SUD éducation ne revendique pas une revalorisation des salaires des enseignants. SUD éducation revendique une augmentation de salaire pour tous les fonctionnaires. Il y a dans l’éducation nationale des dizaines de milliers de personnels qui ne sont pas enseignants et qui subissent aussi l’austérité salariale depuis des années. Il y a également des milliers de salariés précaires qui n’ont aucune perspective de carrière et pas même de sécurité de l’emploi.

Le gouvernement, comme ses prédécesseurs depuis 20 ans, n’entend pas rompre avec la limitation de la hausse des salaires du secteur public. Au contraire il veut associer cette « revalorisation » à une redéfinition du métier. « La période actuelle est propice à faire évoluer les pratiques » (Blanquer dans Le Monde 16 novembre).

Dans la préparation du budget les 400 millions sont évoqués pour une « revalorisation des débuts de carrières et des directeurs d’école ». L’exemple des directions d’école est ici significatif. Chaque fois que le régime indemnitaire a été revu à la hausse cela s’est accompagné rapidement par l’augmentation des tâches et donc un surcroit de travail dans une logique « travaillez plus pour gagner plus ». Les premières annonces de Blanquer (Le Monde ) montrent bien que seulement un tiers des seuls enseignants seraient concernés par une prime allant de 34 € à 100 € mensuels.

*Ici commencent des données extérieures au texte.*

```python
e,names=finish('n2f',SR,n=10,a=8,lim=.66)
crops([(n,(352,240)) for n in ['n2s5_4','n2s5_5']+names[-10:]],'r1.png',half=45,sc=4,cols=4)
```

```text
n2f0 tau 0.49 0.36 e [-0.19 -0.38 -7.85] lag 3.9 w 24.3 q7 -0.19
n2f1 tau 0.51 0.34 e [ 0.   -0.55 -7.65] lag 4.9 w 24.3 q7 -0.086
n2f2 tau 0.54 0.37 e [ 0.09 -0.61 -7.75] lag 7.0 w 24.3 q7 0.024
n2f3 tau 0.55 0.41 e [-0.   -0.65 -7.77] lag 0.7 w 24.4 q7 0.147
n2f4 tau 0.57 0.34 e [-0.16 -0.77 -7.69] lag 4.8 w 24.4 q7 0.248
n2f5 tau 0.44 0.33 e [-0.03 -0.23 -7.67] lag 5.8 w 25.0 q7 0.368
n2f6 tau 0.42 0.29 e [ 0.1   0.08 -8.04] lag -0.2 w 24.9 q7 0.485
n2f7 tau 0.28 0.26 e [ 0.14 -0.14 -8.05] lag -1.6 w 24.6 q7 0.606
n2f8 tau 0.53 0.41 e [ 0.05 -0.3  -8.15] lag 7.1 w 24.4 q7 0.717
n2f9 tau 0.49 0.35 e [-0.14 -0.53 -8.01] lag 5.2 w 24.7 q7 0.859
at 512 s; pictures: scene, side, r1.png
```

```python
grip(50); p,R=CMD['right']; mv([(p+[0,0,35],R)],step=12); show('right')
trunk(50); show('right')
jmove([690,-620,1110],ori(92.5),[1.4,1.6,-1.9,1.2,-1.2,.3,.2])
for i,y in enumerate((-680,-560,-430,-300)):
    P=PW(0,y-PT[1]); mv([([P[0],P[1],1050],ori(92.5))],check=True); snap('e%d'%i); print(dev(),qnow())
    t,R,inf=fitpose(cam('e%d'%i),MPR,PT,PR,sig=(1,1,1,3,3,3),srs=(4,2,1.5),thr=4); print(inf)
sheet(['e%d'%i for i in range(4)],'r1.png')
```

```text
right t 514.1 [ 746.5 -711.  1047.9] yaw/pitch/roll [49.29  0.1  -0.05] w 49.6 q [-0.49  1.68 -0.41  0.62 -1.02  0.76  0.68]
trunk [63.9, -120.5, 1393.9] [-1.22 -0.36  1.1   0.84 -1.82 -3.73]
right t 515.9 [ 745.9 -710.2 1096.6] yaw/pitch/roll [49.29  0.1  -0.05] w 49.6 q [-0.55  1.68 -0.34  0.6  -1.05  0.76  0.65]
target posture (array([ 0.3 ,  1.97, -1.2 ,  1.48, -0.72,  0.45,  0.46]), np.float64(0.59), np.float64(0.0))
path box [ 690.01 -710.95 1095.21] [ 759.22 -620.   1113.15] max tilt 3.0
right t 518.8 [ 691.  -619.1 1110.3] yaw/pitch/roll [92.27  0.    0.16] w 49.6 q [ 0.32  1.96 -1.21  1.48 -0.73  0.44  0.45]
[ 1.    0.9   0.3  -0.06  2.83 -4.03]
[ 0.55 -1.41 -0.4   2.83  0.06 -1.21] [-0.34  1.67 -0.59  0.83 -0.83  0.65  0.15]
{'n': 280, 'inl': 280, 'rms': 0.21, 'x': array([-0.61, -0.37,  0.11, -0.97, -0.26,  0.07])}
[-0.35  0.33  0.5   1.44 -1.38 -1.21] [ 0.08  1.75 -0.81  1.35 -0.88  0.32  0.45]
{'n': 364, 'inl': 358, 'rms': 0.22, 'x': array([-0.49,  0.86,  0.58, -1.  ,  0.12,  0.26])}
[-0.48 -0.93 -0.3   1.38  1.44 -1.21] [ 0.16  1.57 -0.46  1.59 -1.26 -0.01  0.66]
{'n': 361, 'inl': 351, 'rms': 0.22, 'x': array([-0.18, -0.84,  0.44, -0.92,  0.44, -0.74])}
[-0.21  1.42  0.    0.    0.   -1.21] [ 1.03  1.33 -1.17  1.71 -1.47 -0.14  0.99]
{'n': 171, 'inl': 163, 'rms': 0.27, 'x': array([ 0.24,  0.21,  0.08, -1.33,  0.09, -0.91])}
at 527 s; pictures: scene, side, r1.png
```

Ce vrai faux Grenelle c’est aussi l’affirmation par le gouvernement du refus d’augmenter les salaires des fonctionnaires. Le point d’indice est bloqué à 4 € 69 depuis février 20172. Ce point était à 4 € 42 il y a 15 ans. Les salaires des fonctionnaires ont donc augmenté (hors déroulement de carrière) de moins de 0,4% par an depuis 15 ans pendant que les prix augmentaient de 1% à 3% par an. Il y a peu de chance que ce dogme de l’austérité salariale vacille si les enseignants seuls agissent seuls pour eux seuls. Si tel est le cas, il ne sortira de là que des primes pour quelques-uns, le renforcement de la rémunération au mérite et la division entre les personnels. Le gouvernement pourra ensuite passer à un autre secteur de la fonction publique…

Une autre possibilité : se remobiliser

  • Ce gouvernement veut toujours casser nos retraites, nous faire travailler plus longtemps pour des pensions toujours plus réduites.
  • Ce gouvernement travaille à la marchandisation de nos vies et casse tous les services publics (il y a moins de lits dans les hôpitaux de ce pays qu’au mois de mars… fallait oser !).
  • Ce gouvernement casse les droits de celles et ceux qui sont privé-es d’emplois.
  • Ce gouvernement bloque les salaires et montre la voie à ses amis du Medef.

C’est peut-être aux fonctionnaires tous ensemble de dire que d’autres choix sont possibles pour les services publics les retraites et les salaires  :

  • 400 € pour tous et toutes. Toutes et tous pour 400 €.
  • Augmentation des minima sociaux.
  • Abrogation de la réforme de l’assurance chômage.
  • Retrait définitif du projet de réforme des retraites par points.